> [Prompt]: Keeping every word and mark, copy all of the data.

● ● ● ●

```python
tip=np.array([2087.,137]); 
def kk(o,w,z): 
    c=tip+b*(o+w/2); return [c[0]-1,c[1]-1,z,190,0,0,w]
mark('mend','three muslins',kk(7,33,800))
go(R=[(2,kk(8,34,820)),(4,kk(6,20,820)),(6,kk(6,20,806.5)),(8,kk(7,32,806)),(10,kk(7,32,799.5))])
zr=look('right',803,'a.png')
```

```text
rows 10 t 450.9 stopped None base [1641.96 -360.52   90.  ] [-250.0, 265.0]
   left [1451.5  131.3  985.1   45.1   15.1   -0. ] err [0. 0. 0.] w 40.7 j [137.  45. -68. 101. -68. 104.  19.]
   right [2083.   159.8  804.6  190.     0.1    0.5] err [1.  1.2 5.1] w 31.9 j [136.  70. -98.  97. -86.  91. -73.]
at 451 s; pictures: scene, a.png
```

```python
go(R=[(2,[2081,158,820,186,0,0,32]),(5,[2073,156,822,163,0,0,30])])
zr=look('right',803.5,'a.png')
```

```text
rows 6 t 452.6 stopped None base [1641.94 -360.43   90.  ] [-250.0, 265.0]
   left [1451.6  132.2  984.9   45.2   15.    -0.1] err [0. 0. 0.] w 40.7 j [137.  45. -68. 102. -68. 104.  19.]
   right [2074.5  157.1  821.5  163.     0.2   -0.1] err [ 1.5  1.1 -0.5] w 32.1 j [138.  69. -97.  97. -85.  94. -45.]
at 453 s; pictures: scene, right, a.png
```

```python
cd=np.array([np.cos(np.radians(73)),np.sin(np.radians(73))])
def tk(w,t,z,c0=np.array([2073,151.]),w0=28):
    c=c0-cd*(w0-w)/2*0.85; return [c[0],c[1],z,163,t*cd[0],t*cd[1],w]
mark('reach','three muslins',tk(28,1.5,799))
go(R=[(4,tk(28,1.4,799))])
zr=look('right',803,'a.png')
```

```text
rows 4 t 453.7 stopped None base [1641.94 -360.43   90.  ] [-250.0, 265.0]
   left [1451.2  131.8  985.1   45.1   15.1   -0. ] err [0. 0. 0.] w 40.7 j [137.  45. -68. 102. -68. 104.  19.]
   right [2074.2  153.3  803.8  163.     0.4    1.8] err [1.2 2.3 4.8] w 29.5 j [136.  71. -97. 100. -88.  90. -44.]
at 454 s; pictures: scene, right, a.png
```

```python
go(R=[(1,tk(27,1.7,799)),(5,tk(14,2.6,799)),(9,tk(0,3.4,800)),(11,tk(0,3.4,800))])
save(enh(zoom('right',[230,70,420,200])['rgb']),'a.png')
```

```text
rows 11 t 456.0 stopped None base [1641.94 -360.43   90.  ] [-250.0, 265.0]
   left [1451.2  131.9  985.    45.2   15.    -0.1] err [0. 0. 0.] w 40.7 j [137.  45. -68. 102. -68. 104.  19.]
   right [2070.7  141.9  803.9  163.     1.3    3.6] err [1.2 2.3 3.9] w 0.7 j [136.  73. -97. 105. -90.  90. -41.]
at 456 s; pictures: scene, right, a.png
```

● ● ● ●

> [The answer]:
```python
tip=np.array([2087.,137]); 
def kk(o,w,z): 
    c=tip+b*(o+w/2); return [c[0]-1,c[1]-1,z,190,0,0,w]
mark('mend','three muslins',kk(7,33,800))
go(R=[(2,kk(8,34,820)),(4,kk(6,20,820)),(6,kk(6,20,806.5)),(8,kk(7,32,806)),(10,kk(7,32,799.5))])
zr=look('right',803,'a.png')
```

```text
rows 10 t 450.9 stopped None base [1641.96 -360.52   90.  ] [-250.0, 265.0]
   left [1451.5  131.3  985.1   45.1   15.1   -0. ] err [0. 0. 0.] w 40.7 j [137.  45. -68. 101. -68. 104.  19.]
   right [2083.   159.8  804.6  190.     0.1    0.5] err [1.  1.2 5.1] w 31.9 j [136.  70. -98.  97. -86.  91. -73.]
at 451 s; pictures: scene, a.png
```

```python
go(R=[(2,[2081,158,820,186,0,0,32]),(5,[2073,156,822,163,0,0,30])])
zr=look('right',803.5,'a.png')
```

```text
rows 6 t 452.6 stopped None base [1641.94 -360.43   90.  ] [-250.0, 265.0]
   left [1451.6  132.2  984.9   45.2   15.    -0.1] err [0. 0. 0.] w 40.7 j [137.  45. -68. 102. -68. 104.  19.]
   right [2074.5  157.1  821.5  163.     0.2   -0.1] err [ 1.5  1.1 -0.5] w 32.1 j [138.  69. -97.  97. -85.  94. -45.]
at 453 s; pictures: scene, right, a.png
```

```python
cd=np.array([np.cos(np.radians(73)),np.sin(np.radians(73))])
def tk(w,t,z,c0=np.array([2073,151.]),w0=28):
    c=c0-cd*(w0-w)/2*0.85; return [c[0],c[1],z,163,t*cd[0],t*cd[1],w]
mark('reach','three muslins',tk(28,1.5,799))
go(R=[(4,tk(28,1.4,799))])
zr=look('right',803,'a.png')
```

```text
rows 4 t 453.7 stopped None base [1641.94 -360.43   90.  ] [-250.0, 265.0]
   left [1451.2  131.8  985.1   45.1   15.1   -0. ] err [0. 0. 0.] w 40.7 j [137.  45. -68. 102. -68. 104.  19.]
   right [2074.2  153.3  803.8  163.     0.4    1.8] err [1.2 2.3 4.8] w 29.5 j [136.  71. -97. 100. -88.  90. -44.]
at 454 s; pictures: scene, right, a.png
```

```python
go(R=[(1,tk(27,1.7,799)),(5,tk(14,2.6,799)),(9,tk(0,3.4,800)),(11,tk(0,3.4,800))])
save(enh(zoom('right',[230,70,420,200])['rgb']),'a.png')
```

```text
rows 11 t 456.0 stopped None base [1641.94 -360.43   90.  ] [-250.0, 265.0]
   left [1451.2  131.9  985.    45.2   15.    -0.1] err [0. 0. 0.] w 40.7 j [137.  45. -68. 102. -68. 104.  19.]
   right [2070.7  141.9  803.9  163.     1.3    3.6] err [1.2 2.3 3.9] w 0.7 j [136.  73. -97. 105. -90.  90. -41.]
at 456 s; pictures: scene, right, a.png
```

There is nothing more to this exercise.